= Rake (cellular automaton) =

Type of moving pattern which periodically produces spaceships
A rake, in the lexicon of cellular automata, is a type of puffer train, which is an automaton that leaves behind a trail of debris. In the case of a rake, however, the debris left behind is a stream of spaceships, which are automata that "travel" by looping through a short series of iterations and end up in a new location after each cycle returns to the original configuration.

In Conway's Game of Life, the discovery of rakes was one of the key components needed to form the breeder, the first known pattern in Life in which the number of live cells exhibits quadratic growth. A breeder is formed by arranging several rakes so that the gliders—the smallest possible spaceships—they generate interact to form a sequence of glider guns, patterns which emit gliders. The emitted gliders fill a growing triangle of the plane of the game. More generally, when a rake exists for a cellular automaton rule (a mathematical function defining the next iteration to be derived from a particular configuration of live and dead cells), one can often construct puffers which leave trails of many other kinds of objects, by colliding the streams of spaceships emitted by multiple rakes moving in parallel.
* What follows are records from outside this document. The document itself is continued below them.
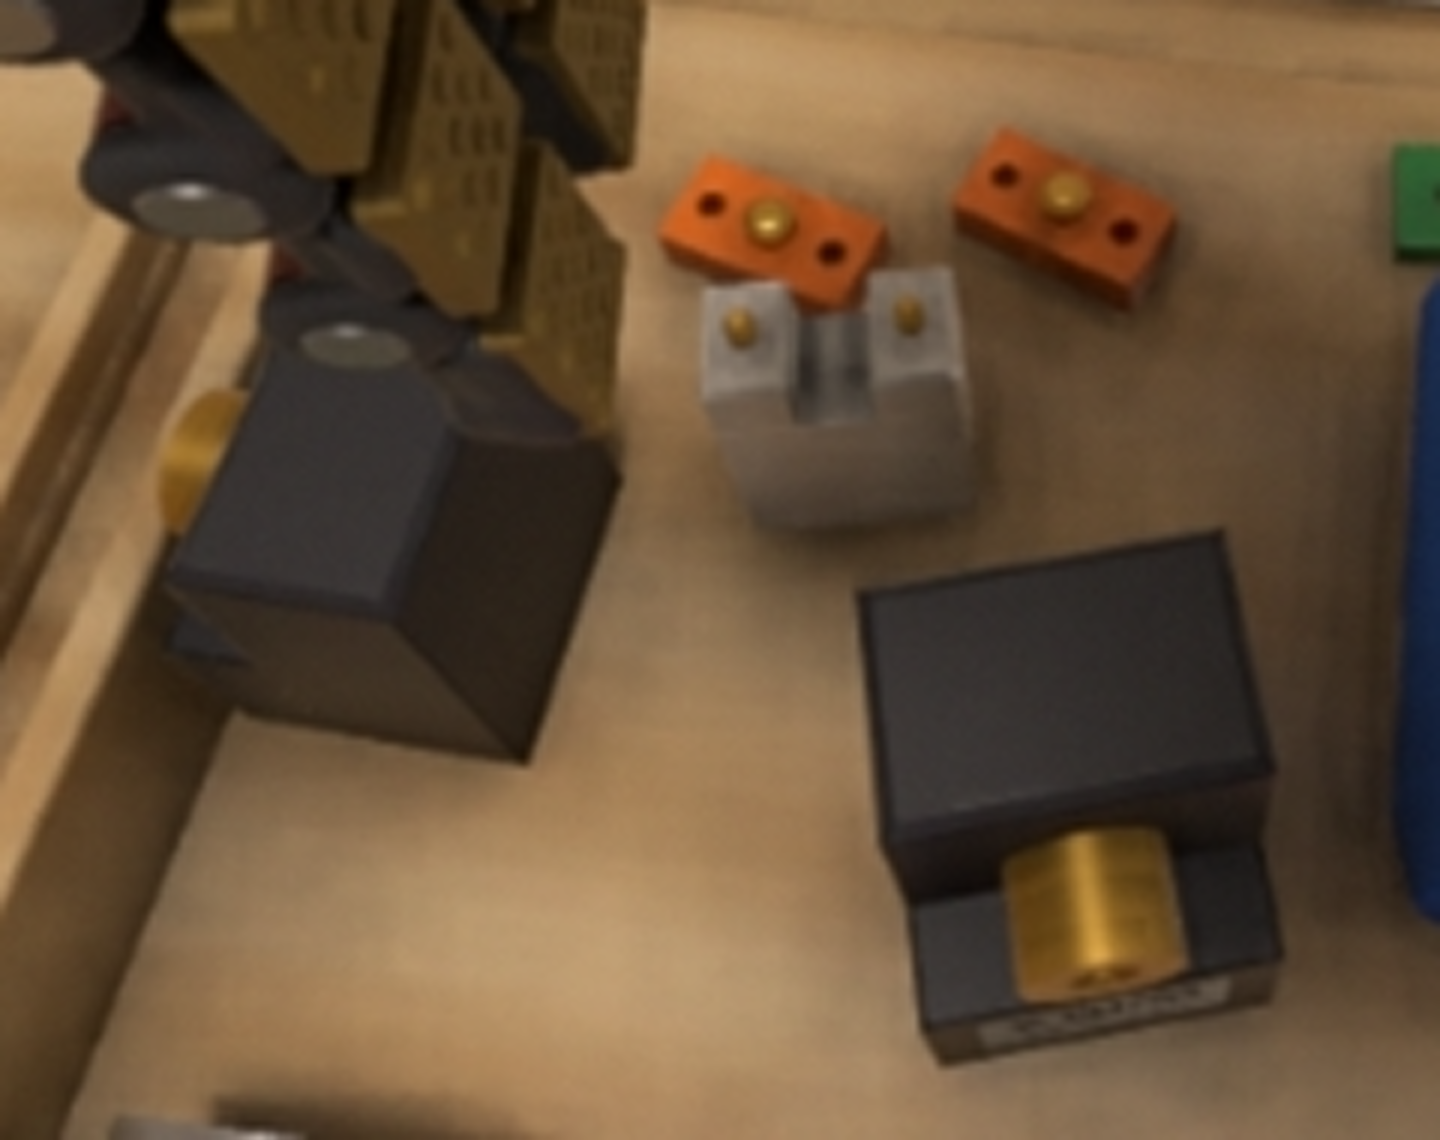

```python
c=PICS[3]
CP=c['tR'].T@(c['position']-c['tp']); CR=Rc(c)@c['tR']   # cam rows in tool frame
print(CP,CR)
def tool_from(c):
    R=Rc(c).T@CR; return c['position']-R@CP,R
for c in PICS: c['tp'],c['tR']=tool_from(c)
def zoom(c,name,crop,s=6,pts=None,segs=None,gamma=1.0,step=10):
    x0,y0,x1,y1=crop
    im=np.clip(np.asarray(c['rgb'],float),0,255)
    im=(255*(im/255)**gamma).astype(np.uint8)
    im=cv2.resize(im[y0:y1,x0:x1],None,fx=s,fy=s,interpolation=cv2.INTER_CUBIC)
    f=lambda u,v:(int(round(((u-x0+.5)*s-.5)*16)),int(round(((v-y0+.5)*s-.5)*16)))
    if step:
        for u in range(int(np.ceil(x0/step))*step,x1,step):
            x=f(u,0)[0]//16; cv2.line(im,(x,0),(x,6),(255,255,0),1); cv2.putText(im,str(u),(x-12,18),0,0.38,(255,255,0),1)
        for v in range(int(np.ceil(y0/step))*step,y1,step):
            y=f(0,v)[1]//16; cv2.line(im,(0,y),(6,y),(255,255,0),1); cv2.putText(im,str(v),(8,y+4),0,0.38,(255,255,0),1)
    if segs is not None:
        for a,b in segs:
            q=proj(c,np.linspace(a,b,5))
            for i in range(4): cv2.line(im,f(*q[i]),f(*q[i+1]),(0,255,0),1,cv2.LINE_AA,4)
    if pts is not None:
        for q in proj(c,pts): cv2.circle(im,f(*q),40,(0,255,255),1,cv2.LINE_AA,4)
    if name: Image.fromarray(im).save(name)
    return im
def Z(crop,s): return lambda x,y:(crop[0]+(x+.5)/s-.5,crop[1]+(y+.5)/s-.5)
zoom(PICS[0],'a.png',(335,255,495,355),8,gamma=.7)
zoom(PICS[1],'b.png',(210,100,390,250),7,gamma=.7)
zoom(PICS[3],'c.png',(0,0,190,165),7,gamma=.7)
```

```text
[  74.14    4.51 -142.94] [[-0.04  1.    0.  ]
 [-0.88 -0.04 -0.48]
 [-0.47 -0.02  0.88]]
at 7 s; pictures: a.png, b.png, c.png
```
As David Bell writes:

They are extremely important in Life because the output can be used to construct other objects and can pass signals around to perform logic operations. Whenever any new puffer engine is found an important goal is to "tame" it so that its useless "dirty" exhaust is converted into "clean" exhaust, particularly gliders.
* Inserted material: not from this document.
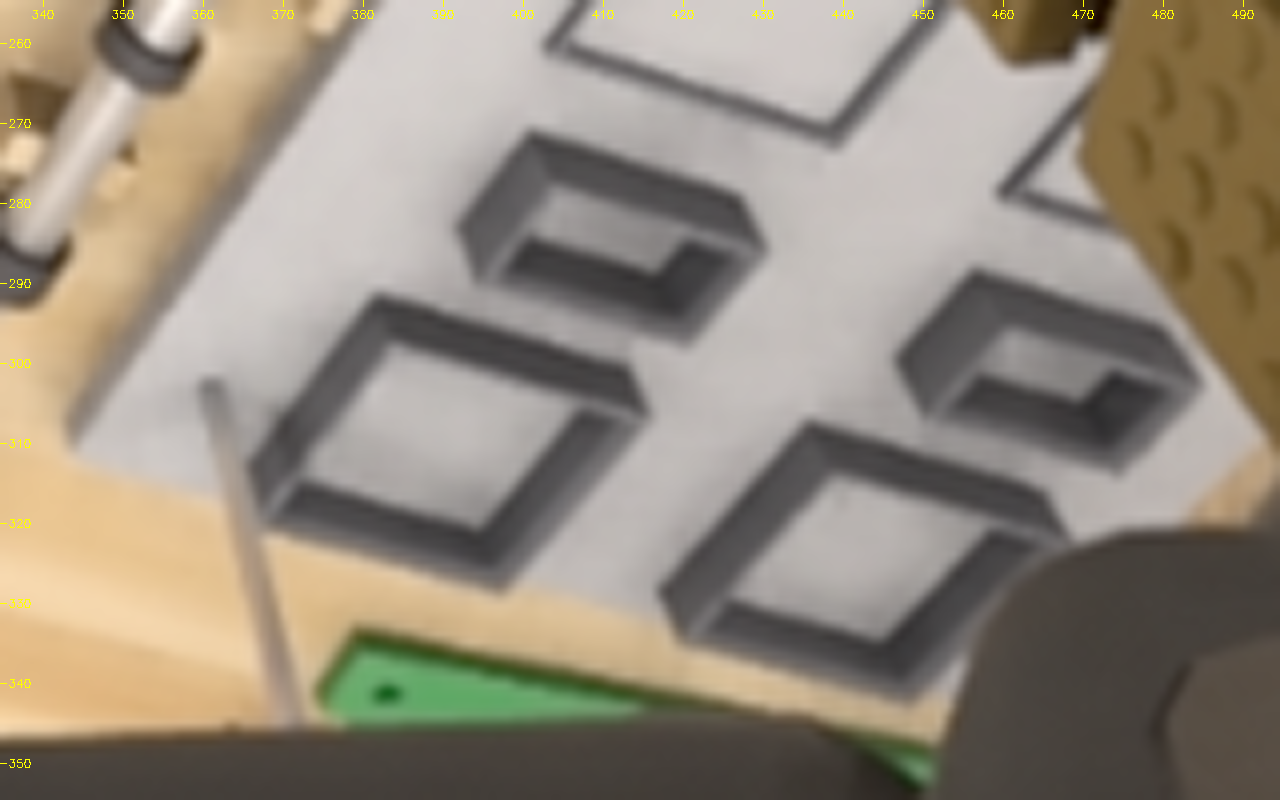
The "space rake", which moves orthogonally ten units through a twenty step cycle, emitting one glider per cycle

The first rake to be discovered, in the early 1970s, was the "space rake", which moves with speed c/2 (or one unit every two steps), emitting a glider every twenty steps. For Life, rakes are now known that move orthogonally with speeds c/2, c/3, c/4, c/5, 2c/5, 2c/7, c/10 and 17c/45, and diagonally with speeds c/4 and c/12, with many different periods. Rakes are also known for some other life-like cellular automata, including Highlife, Day & Night, and Seeds.
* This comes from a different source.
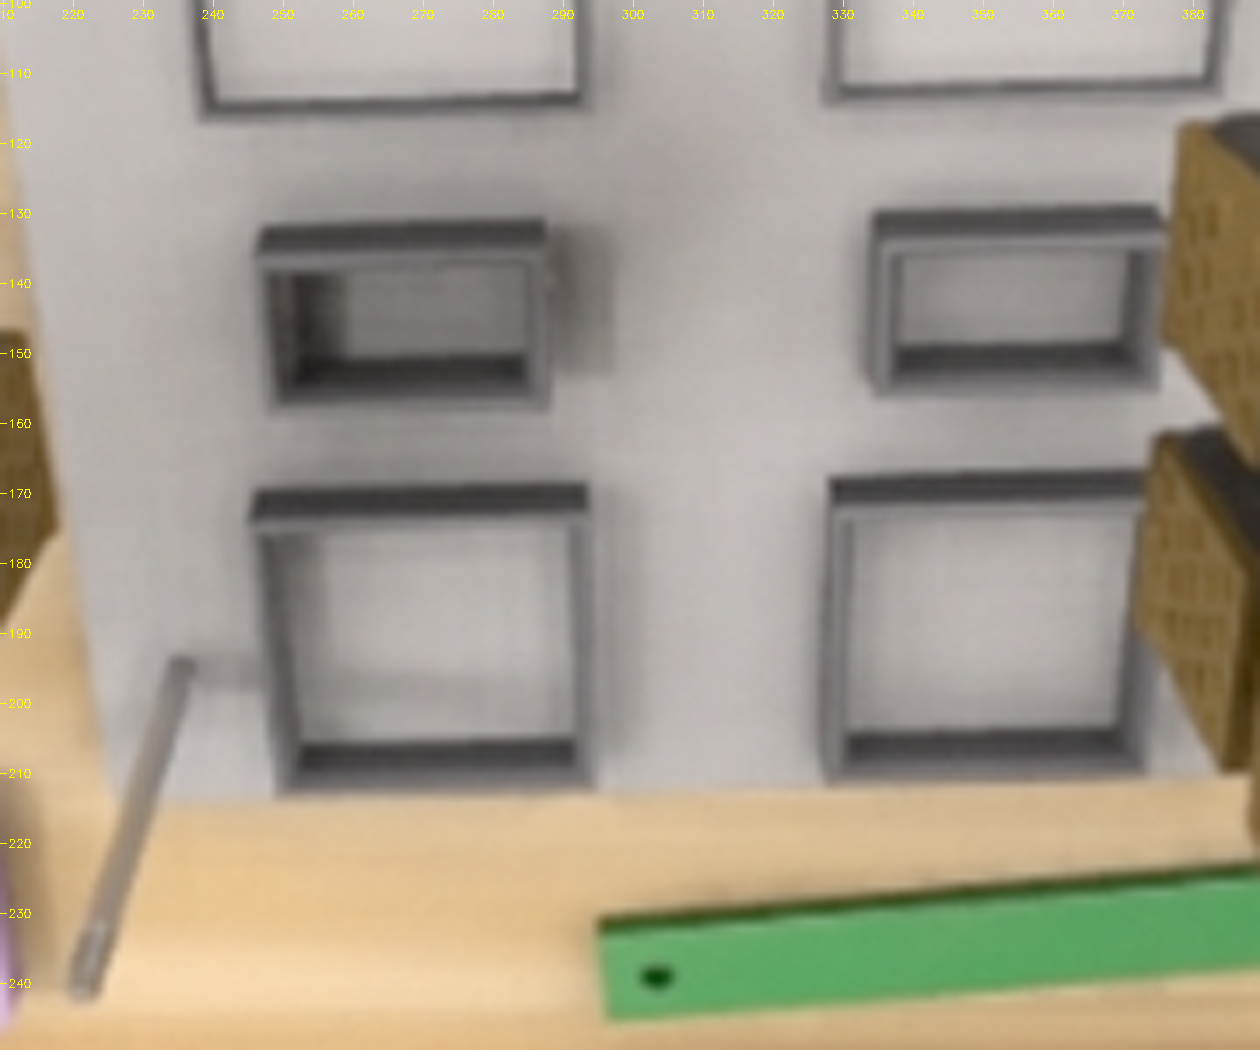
Gotts (1980) shows that the space rake in Life can be formed by a "standard collision sequence" in which a single glider interacts with a widely separated set of 3-cell initial seeds (blinkers and blocks). As a consequence, he finds lower bounds on the probability that these patterns form in any sufficiently sparse and sufficiently large random initial condition for Life. This result leads to standard collision sequences for many other patterns such as breeders.